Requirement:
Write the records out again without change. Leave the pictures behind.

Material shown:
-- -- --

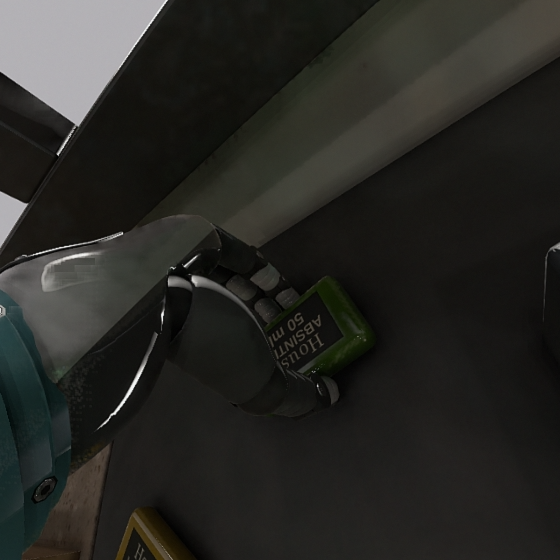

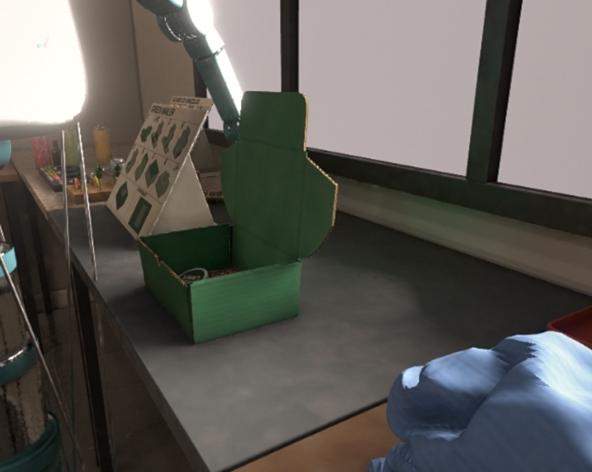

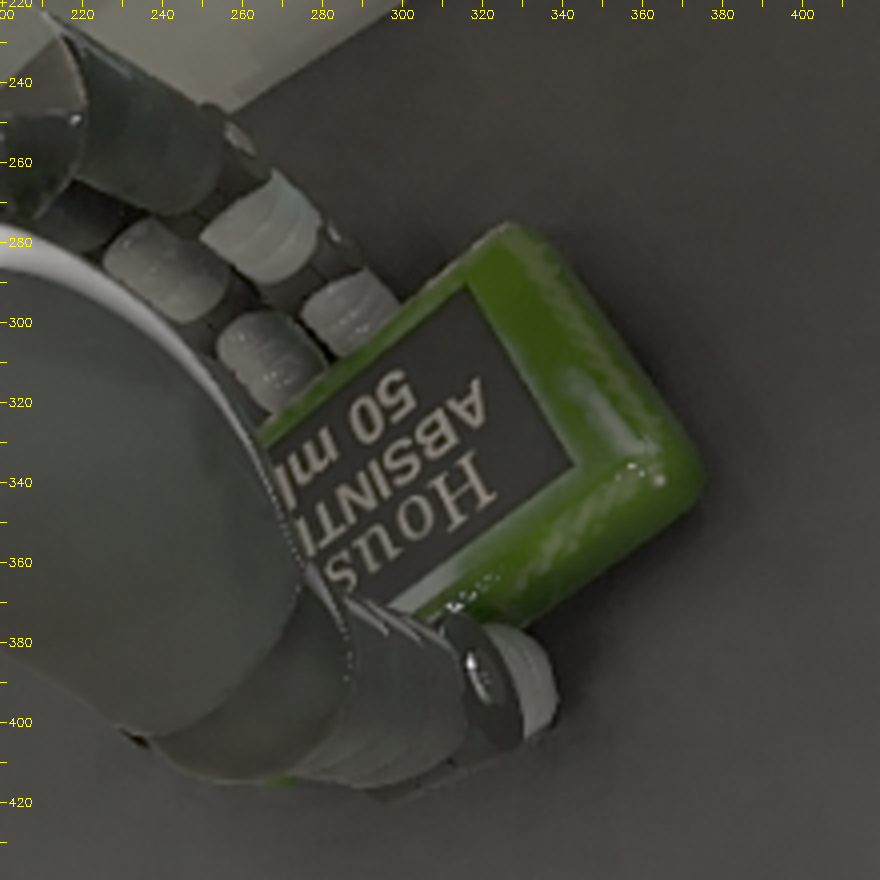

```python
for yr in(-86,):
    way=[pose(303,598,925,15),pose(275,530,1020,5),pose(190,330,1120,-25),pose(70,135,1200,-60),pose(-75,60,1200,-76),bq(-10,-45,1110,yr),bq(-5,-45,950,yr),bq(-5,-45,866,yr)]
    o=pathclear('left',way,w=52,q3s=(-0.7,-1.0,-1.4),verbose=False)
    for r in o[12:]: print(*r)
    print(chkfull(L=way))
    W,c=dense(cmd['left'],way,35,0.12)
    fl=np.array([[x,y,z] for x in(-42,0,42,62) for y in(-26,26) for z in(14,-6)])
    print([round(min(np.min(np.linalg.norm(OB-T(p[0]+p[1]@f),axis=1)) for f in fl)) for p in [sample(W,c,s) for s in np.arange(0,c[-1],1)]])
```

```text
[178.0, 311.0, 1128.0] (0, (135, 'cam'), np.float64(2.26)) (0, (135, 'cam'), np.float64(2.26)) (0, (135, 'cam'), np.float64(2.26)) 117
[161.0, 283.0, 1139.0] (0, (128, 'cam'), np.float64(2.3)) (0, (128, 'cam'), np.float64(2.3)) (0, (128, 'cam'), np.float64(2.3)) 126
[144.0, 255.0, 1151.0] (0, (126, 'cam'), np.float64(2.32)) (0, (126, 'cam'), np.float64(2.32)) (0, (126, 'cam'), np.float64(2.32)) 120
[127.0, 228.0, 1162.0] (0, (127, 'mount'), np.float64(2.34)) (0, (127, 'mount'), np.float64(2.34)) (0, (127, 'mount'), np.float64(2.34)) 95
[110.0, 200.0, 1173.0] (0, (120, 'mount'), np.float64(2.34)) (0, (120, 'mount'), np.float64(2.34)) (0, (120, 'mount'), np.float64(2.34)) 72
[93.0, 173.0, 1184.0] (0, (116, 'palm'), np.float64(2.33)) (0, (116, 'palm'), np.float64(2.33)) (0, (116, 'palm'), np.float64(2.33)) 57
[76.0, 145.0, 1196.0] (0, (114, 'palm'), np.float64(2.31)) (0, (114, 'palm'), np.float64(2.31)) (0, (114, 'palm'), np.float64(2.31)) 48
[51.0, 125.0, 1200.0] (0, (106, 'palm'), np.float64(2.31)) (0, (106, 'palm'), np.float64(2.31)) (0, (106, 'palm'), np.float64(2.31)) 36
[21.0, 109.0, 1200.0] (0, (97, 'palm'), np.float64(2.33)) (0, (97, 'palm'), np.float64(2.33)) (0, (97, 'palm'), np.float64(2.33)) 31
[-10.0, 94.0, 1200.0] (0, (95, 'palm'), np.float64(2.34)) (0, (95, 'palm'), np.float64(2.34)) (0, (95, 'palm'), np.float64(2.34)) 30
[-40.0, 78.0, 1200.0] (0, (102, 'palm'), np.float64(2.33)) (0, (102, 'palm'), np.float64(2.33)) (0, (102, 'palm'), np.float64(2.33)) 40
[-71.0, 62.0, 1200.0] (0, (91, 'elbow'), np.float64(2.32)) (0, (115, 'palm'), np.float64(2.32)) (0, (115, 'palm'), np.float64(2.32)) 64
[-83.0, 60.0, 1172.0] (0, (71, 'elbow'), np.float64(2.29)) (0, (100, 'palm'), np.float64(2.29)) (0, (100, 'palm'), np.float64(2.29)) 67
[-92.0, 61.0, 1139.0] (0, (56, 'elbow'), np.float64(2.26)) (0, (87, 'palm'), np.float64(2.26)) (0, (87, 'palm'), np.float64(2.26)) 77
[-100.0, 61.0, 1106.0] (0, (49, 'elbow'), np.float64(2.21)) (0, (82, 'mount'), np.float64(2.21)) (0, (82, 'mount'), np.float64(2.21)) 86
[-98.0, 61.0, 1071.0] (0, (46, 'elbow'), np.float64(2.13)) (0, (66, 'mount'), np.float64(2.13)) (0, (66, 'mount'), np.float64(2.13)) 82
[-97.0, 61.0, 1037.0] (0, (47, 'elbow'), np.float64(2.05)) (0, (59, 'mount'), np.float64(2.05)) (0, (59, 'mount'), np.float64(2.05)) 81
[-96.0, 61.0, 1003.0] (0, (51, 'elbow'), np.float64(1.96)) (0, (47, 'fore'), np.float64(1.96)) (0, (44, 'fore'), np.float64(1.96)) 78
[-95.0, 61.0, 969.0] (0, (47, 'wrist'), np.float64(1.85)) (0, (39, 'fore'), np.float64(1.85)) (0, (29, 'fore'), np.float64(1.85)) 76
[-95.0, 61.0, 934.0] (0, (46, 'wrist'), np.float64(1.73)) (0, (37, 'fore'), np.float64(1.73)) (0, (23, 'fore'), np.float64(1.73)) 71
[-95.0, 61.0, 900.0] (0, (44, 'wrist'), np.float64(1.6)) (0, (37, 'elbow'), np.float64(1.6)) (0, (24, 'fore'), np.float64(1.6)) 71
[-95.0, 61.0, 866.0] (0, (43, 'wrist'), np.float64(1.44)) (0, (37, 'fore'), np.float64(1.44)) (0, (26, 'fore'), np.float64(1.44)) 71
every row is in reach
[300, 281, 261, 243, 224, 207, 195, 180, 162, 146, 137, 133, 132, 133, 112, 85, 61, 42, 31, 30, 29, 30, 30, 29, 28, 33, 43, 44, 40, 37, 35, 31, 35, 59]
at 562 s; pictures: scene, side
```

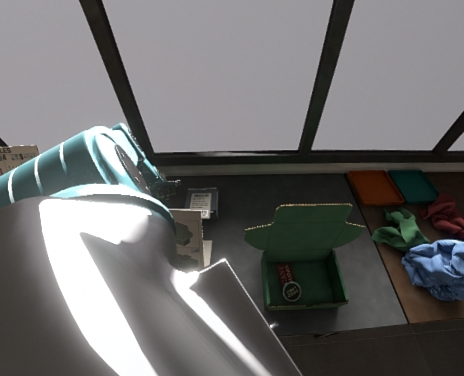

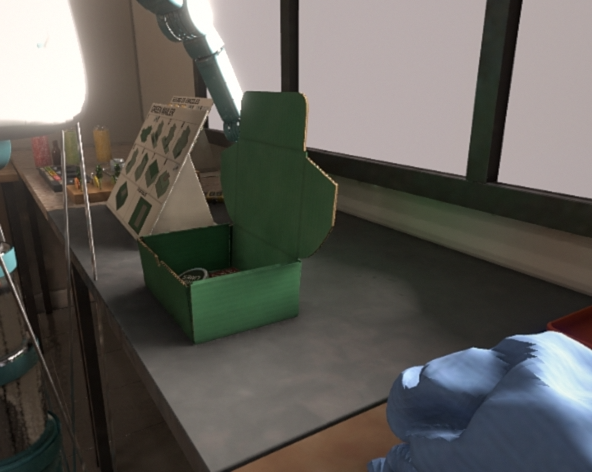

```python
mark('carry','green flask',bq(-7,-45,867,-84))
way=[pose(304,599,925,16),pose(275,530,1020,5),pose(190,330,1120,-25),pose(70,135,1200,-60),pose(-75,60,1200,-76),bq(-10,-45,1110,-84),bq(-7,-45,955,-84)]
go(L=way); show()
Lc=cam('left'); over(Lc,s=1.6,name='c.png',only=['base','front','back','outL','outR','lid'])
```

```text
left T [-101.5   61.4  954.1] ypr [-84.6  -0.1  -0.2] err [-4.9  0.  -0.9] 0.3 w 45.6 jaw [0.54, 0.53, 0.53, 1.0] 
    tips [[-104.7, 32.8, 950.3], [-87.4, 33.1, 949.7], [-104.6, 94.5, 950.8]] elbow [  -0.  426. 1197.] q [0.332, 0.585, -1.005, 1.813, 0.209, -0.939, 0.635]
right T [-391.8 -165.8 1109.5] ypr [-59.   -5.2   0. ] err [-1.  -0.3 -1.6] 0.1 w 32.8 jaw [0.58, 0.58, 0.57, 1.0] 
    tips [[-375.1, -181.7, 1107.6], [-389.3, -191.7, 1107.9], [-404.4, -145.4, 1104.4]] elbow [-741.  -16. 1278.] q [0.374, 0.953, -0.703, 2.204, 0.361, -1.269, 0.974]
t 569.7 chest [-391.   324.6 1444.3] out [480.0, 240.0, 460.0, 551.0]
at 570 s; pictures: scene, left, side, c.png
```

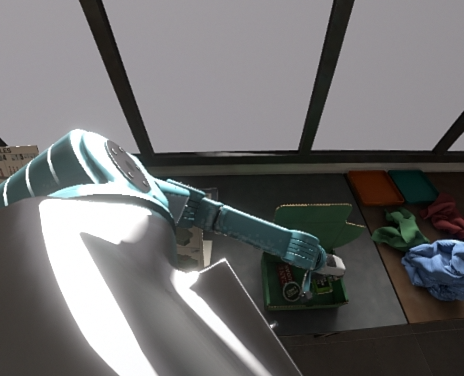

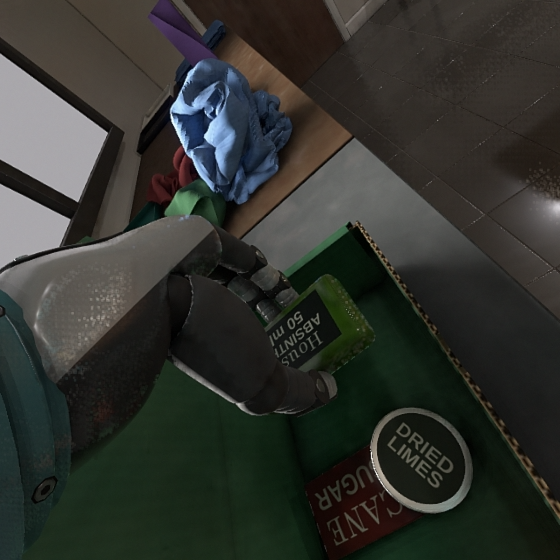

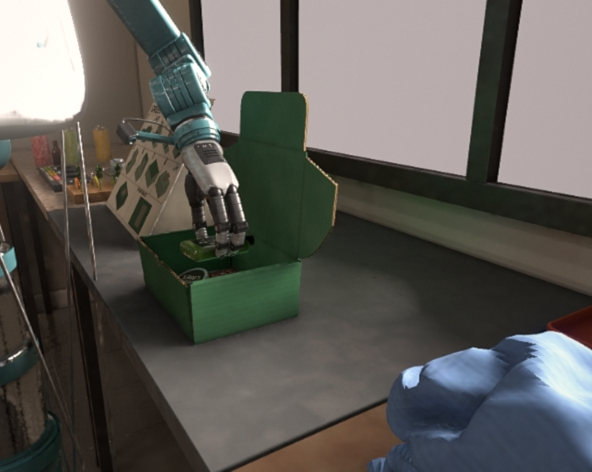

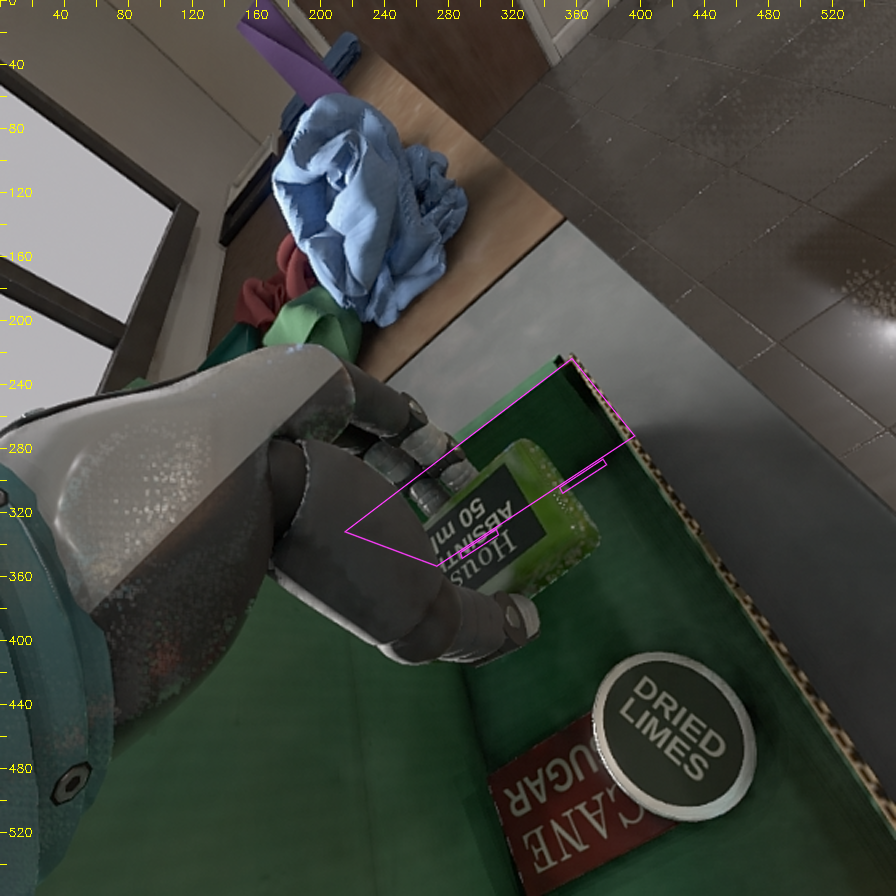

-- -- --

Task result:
```python
for yr in(-86,):
    way=[pose(303,598,925,15),pose(275,530,1020,5),pose(190,330,1120,-25),pose(70,135,1200,-60),pose(-75,60,1200,-76),bq(-10,-45,1110,yr),bq(-5,-45,950,yr),bq(-5,-45,866,yr)]
    o=pathclear('left',way,w=52,q3s=(-0.7,-1.0,-1.4),verbose=False)
    for r in o[12:]: print(*r)
    print(chkfull(L=way))
    W,c=dense(cmd['left'],way,35,0.12)
    fl=np.array([[x,y,z] for x in(-42,0,42,62) for y in(-26,26) for z in(14,-6)])
    print([round(min(np.min(np.linalg.norm(OB-T(p[0]+p[1]@f),axis=1)) for f in fl)) for p in [sample(W,c,s) for s in np.arange(0,c[-1],1)]])
```

```text
[178.0, 311.0, 1128.0] (0, (135, 'cam'), np.float64(2.26)) (0, (135, 'cam'), np.float64(2.26)) (0, (135, 'cam'), np.float64(2.26)) 117
[161.0, 283.0, 1139.0] (0, (128, 'cam'), np.float64(2.3)) (0, (128, 'cam'), np.float64(2.3)) (0, (128, 'cam'), np.float64(2.3)) 126
[144.0, 255.0, 1151.0] (0, (126, 'cam'), np.float64(2.32)) (0, (126, 'cam'), np.float64(2.32)) (0, (126, 'cam'), np.float64(2.32)) 120
[127.0, 228.0, 1162.0] (0, (127, 'mount'), np.float64(2.34)) (0, (127, 'mount'), np.float64(2.34)) (0, (127, 'mount'), np.float64(2.34)) 95
[110.0, 200.0, 1173.0] (0, (120, 'mount'), np.float64(2.34)) (0, (120, 'mount'), np.float64(2.34)) (0, (120, 'mount'), np.float64(2.34)) 72
[93.0, 173.0, 1184.0] (0, (116, 'palm'), np.float64(2.33)) (0, (116, 'palm'), np.float64(2.33)) (0, (116, 'palm'), np.float64(2.33)) 57
[76.0, 145.0, 1196.0] (0, (114, 'palm'), np.float64(2.31)) (0, (114, 'palm'), np.float64(2.31)) (0, (114, 'palm'), np.float64(2.31)) 48
[51.0, 125.0, 1200.0] (0, (106, 'palm'), np.float64(2.31)) (0, (106, 'palm'), np.float64(2.31)) (0, (106, 'palm'), np.float64(2.31)) 36
[21.0, 109.0, 1200.0] (0, (97, 'palm'), np.float64(2.33)) (0, (97, 'palm'), np.float64(2.33)) (0, (97, 'palm'), np.float64(2.33)) 31
[-10.0, 94.0, 1200.0] (0, (95, 'palm'), np.float64(2.34)) (0, (95, 'palm'), np.float64(2.34)) (0, (95, 'palm'), np.float64(2.34)) 30
[-40.0, 78.0, 1200.0] (0, (102, 'palm'), np.float64(2.33)) (0, (102, 'palm'), np.float64(2.33)) (0, (102, 'palm'), np.float64(2.33)) 40
[-71.0, 62.0, 1200.0] (0, (91, 'elbow'), np.float64(2.32)) (0, (115, 'palm'), np.float64(2.32)) (0, (115, 'palm'), np.float64(2.32)) 64
[-83.0, 60.0, 1172.0] (0, (71, 'elbow'), np.float64(2.29)) (0, (100, 'palm'), np.float64(2.29)) (0, (100, 'palm'), np.float64(2.29)) 67
[-92.0, 61.0, 1139.0] (0, (56, 'elbow'), np.float64(2.26)) (0, (87, 'palm'), np.float64(2.26)) (0, (87, 'palm'), np.float64(2.26)) 77
[-100.0, 61.0, 1106.0] (0, (49, 'elbow'), np.float64(2.21)) (0, (82, 'mount'), np.float64(2.21)) (0, (82, 'mount'), np.float64(2.21)) 86
[-98.0, 61.0, 1071.0] (0, (46, 'elbow'), np.float64(2.13)) (0, (66, 'mount'), np.float64(2.13)) (0, (66, 'mount'), np.float64(2.13)) 82
[-97.0, 61.0, 1037.0] (0, (47, 'elbow'), np.float64(2.05)) (0, (59, 'mount'), np.float64(2.05)) (0, (59, 'mount'), np.float64(2.05)) 81
[-96.0, 61.0, 1003.0] (0, (51, 'elbow'), np.float64(1.96)) (0, (47, 'fore'), np.float64(1.96)) (0, (44, 'fore'), np.float64(1.96)) 78
[-95.0, 61.0, 969.0] (0, (47, 'wrist'), np.float64(1.85)) (0, (39, 'fore'), np.float64(1.85)) (0, (29, 'fore'), np.float64(1.85)) 76
[-95.0, 61.0, 934.0] (0, (46, 'wrist'), np.float64(1.73)) (0, (37, 'fore'), np.float64(1.73)) (0, (23, 'fore'), np.float64(1.73)) 71
[-95.0, 61.0, 900.0] (0, (44, 'wrist'), np.float64(1.6)) (0, (37, 'elbow'), np.float64(1.6)) (0, (24, 'fore'), np.float64(1.6)) 71
[-95.0, 61.0, 866.0] (0, (43, 'wrist'), np.float64(1.44)) (0, (37, 'fore'), np.float64(1.44)) (0, (26, 'fore'), np.float64(1.44)) 71
every row is in reach
[300, 281, 261, 243, 224, 207, 195, 180, 162, 146, 137, 133, 132, 133, 112, 85, 61, 42, 31, 30, 29, 30, 30, 29, 28, 33, 43, 44, 40, 37, 35, 31, 35, 59]
at 562 s; pictures: scene, side
```



```python
mark('carry','green flask',bq(-7,-45,867,-84))
way=[pose(304,599,925,16),pose(275,530,1020,5),pose(190,330,1120,-25),pose(70,135,1200,-60),pose(-75,60,1200,-76),bq(-10,-45,1110,-84),bq(-7,-45,955,-84)]
go(L=way); show()
Lc=cam('left'); over(Lc,s=1.6,name='c.png',only=['base','front','back','outL','outR','lid'])
```

```text
left T [-101.5   61.4  954.1] ypr [-84.6  -0.1  -0.2] err [-4.9  0.  -0.9] 0.3 w 45.6 jaw [0.54, 0.53, 0.53, 1.0] 
    tips [[-104.7, 32.8, 950.3], [-87.4, 33.1, 949.7], [-104.6, 94.5, 950.8]] elbow [  -0.  426. 1197.] q [0.332, 0.585, -1.005, 1.813, 0.209, -0.939, 0.635]
right T [-391.8 -165.8 1109.5] ypr [-59.   -5.2   0. ] err [-1.  -0.3 -1.6] 0.1 w 32.8 jaw [0.58, 0.58, 0.57, 1.0] 
    tips [[-375.1, -181.7, 1107.6], [-389.3, -191.7, 1107.9], [-404.4, -145.4, 1104.4]] elbow [-741.  -16. 1278.] q [0.374, 0.953, -0.703, 2.204, 0.361, -1.269, 0.974]
t 569.7 chest [-391.   324.6 1444.3] out [480.0, 240.0, 460.0, 551.0]
at 570 s; pictures: scene, left, side, c.png
```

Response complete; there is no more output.